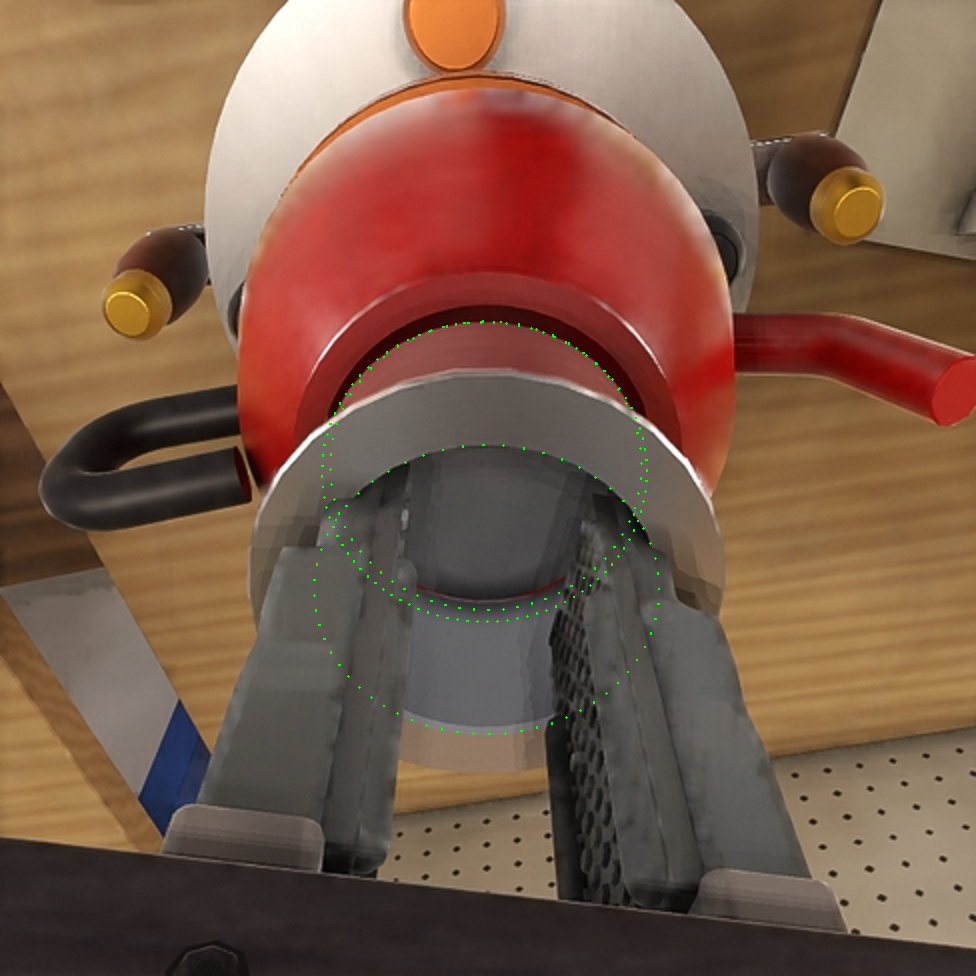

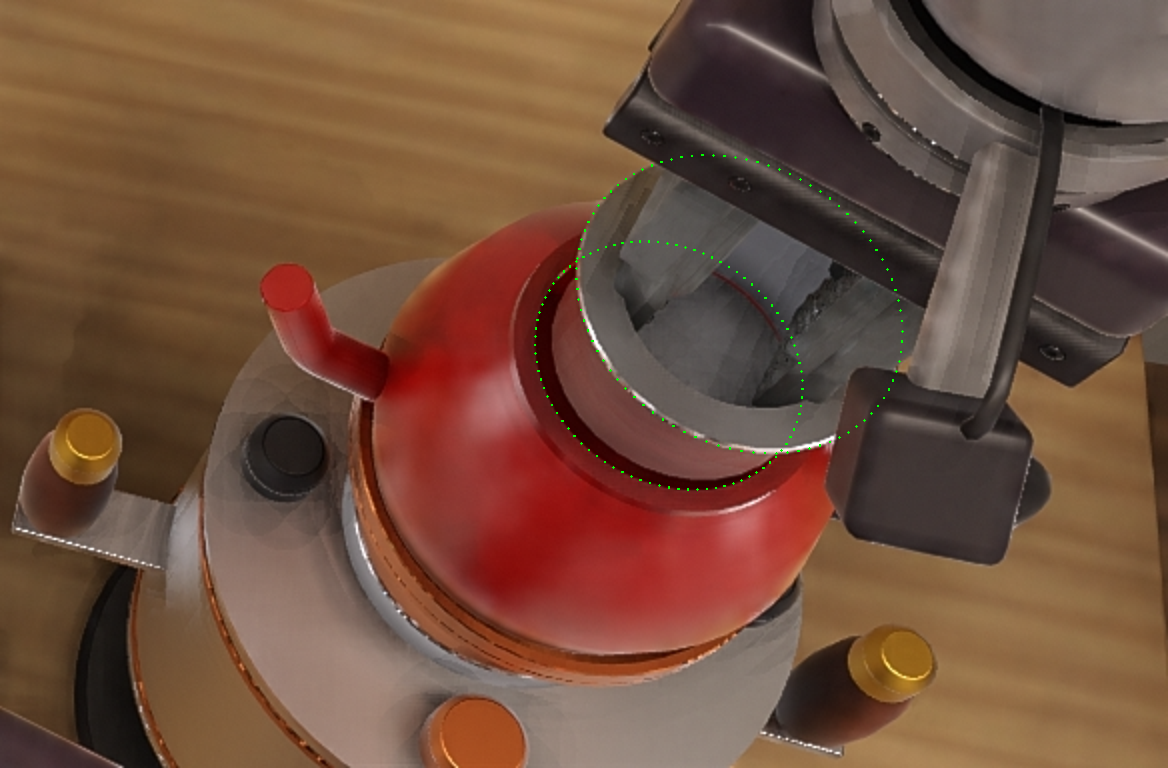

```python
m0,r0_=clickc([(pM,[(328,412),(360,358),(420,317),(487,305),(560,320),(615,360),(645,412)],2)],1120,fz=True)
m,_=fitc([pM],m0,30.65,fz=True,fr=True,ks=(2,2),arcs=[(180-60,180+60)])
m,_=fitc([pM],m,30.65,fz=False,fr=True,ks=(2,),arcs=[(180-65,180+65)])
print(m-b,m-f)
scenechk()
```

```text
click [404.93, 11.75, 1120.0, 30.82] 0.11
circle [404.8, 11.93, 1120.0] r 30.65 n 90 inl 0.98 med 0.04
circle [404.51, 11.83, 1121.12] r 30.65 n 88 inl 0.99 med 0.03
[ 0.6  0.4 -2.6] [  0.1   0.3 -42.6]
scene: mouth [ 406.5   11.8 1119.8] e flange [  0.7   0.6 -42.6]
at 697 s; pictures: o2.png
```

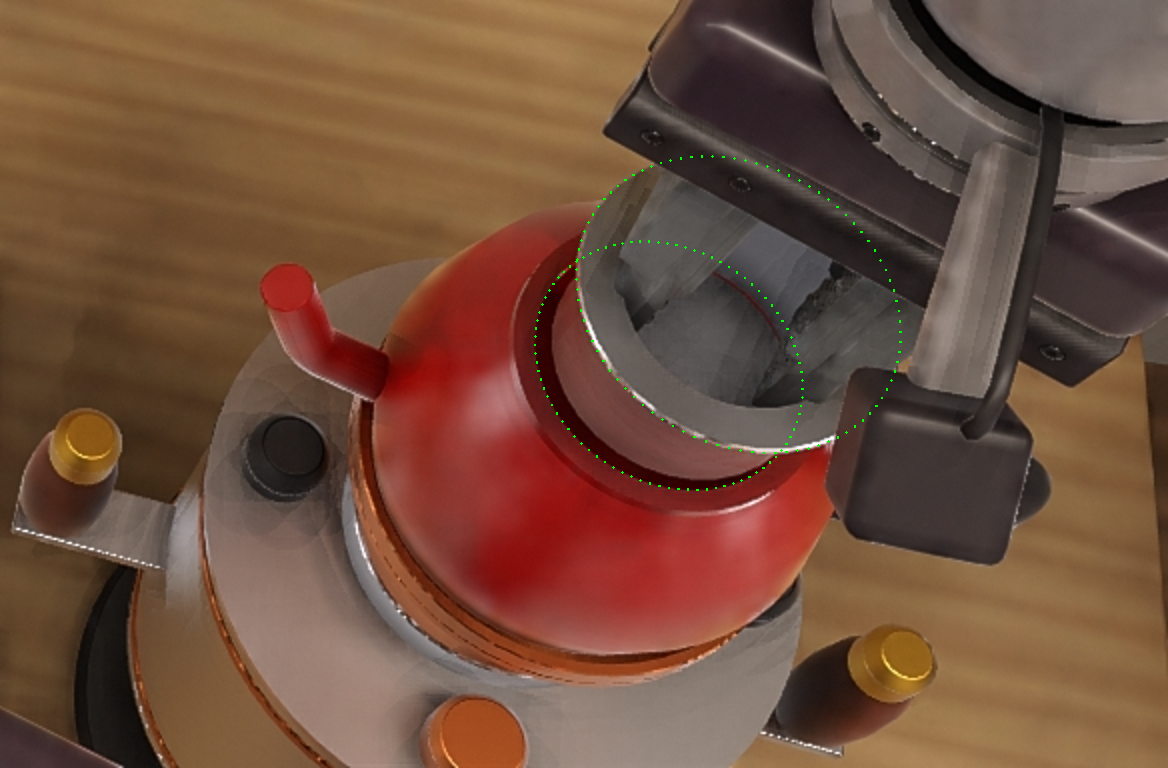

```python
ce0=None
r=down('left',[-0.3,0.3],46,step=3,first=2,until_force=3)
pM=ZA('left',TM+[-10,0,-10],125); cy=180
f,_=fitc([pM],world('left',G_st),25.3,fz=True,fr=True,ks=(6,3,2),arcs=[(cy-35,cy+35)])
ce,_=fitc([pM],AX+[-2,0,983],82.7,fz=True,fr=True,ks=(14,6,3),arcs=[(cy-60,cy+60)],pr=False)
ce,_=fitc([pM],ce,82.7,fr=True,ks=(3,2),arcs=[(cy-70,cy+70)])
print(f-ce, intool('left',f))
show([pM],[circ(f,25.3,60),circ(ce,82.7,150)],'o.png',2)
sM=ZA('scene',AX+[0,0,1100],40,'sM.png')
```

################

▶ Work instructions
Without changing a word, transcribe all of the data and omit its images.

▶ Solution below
```python
m0,r0_=clickc([(pM,[(328,412),(360,358),(420,317),(487,305),(560,320),(615,360),(645,412)],2)],1120,fz=True)
m,_=fitc([pM],m0,30.65,fz=True,fr=True,ks=(2,2),arcs=[(180-60,180+60)])
m,_=fitc([pM],m,30.65,fz=False,fr=True,ks=(2,),arcs=[(180-65,180+65)])
print(m-b,m-f)
scenechk()
```

```text
click [404.93, 11.75, 1120.0, 30.82] 0.11
circle [404.8, 11.93, 1120.0] r 30.65 n 90 inl 0.98 med 0.04
circle [404.51, 11.83, 1121.12] r 30.65 n 88 inl 0.99 med 0.03
[ 0.6  0.4 -2.6] [  0.1   0.3 -42.6]
scene: mouth [ 406.5   11.8 1119.8] e flange [  0.7   0.6 -42.6]
at 697 s; pictures: o2.png
```


```python
ce0=None
r=down('left',[-0.3,0.3],46,step=3,first=2,until_force=3)
pM=ZA('left',TM+[-10,0,-10],125); cy=180
f,_=fitc([pM],world('left',G_st),25.3,fz=True,fr=True,ks=(6,3,2),arcs=[(cy-35,cy+35)])
ce,_=fitc([pM],AX+[-2,0,983],82.7,fz=True,fr=True,ks=(14,6,3),arcs=[(cy-60,cy+60)],pr=False)
ce,_=fitc([pM],ce,82.7,fr=True,ks=(3,2),arcs=[(cy-70,cy+70)])
print(f-ce, intool('left',f))
show([pM],[circ(f,25.3,60),circ(ce,82.7,150)],'o.png',2)
sM=ZA('scene',AX+[0,0,1100],40,'sM.png')
```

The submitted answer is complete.